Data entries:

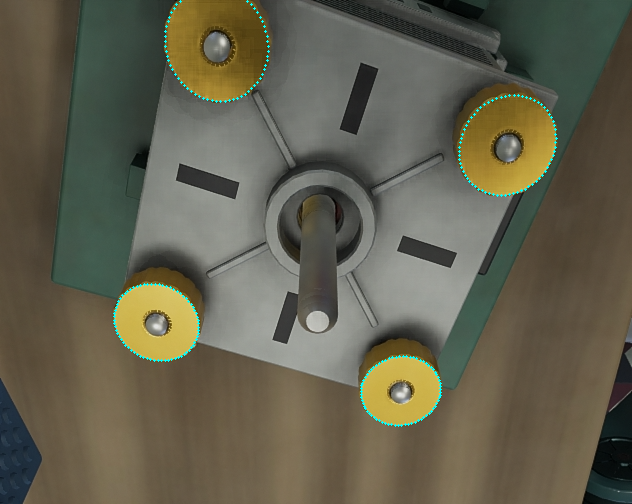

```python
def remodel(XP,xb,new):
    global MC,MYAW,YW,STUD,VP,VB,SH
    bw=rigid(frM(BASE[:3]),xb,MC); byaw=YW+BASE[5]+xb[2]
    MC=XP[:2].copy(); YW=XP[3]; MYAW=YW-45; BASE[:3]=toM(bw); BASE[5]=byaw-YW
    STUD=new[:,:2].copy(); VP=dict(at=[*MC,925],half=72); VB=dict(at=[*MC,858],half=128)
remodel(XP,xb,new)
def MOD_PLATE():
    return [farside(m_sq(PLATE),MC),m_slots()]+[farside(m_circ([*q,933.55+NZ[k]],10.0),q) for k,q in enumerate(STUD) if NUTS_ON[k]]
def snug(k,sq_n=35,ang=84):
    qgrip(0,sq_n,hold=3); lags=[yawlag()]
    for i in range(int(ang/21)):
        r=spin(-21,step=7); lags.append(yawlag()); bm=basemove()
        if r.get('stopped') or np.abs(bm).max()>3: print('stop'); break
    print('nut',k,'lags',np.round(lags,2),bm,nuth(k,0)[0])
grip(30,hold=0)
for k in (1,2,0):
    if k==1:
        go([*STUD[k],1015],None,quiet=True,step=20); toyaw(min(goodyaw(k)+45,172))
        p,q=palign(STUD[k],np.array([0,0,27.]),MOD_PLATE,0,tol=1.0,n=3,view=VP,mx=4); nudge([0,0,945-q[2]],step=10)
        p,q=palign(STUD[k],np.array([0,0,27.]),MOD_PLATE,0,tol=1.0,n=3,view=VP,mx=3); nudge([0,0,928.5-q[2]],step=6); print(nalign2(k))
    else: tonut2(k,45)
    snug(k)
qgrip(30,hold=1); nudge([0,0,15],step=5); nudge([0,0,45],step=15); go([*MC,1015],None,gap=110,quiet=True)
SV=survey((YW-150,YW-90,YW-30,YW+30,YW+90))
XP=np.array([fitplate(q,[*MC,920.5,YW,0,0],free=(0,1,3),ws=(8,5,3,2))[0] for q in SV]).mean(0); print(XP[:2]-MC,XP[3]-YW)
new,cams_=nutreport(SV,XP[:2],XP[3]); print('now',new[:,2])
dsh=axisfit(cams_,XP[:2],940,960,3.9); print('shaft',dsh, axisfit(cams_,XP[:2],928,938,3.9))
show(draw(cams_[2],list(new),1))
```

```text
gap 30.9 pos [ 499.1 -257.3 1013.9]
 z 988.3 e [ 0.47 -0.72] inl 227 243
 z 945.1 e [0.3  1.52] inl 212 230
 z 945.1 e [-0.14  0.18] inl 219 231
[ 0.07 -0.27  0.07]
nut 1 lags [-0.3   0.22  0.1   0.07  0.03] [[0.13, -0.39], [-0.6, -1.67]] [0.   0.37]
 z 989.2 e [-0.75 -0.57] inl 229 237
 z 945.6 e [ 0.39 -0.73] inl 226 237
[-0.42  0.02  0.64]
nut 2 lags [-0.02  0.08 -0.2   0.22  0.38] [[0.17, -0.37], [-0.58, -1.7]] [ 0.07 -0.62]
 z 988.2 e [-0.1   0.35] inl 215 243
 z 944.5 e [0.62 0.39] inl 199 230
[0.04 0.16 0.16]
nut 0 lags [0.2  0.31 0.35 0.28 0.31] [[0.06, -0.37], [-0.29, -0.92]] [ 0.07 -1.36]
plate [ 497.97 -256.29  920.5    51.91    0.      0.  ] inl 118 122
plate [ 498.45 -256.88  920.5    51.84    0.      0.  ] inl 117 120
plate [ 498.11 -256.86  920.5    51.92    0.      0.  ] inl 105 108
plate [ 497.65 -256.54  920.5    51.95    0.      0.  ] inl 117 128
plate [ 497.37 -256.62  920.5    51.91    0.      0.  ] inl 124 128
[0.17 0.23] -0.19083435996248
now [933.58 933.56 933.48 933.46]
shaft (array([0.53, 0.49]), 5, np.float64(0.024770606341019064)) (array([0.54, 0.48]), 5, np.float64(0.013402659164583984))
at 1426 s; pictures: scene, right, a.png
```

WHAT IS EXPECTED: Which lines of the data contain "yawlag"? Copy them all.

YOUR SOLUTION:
    qgrip(0,sq_n,hold=3); lags=[yawlag()]
        r=spin(-21,step=7); lags.append(yawlag()); bm=basemove()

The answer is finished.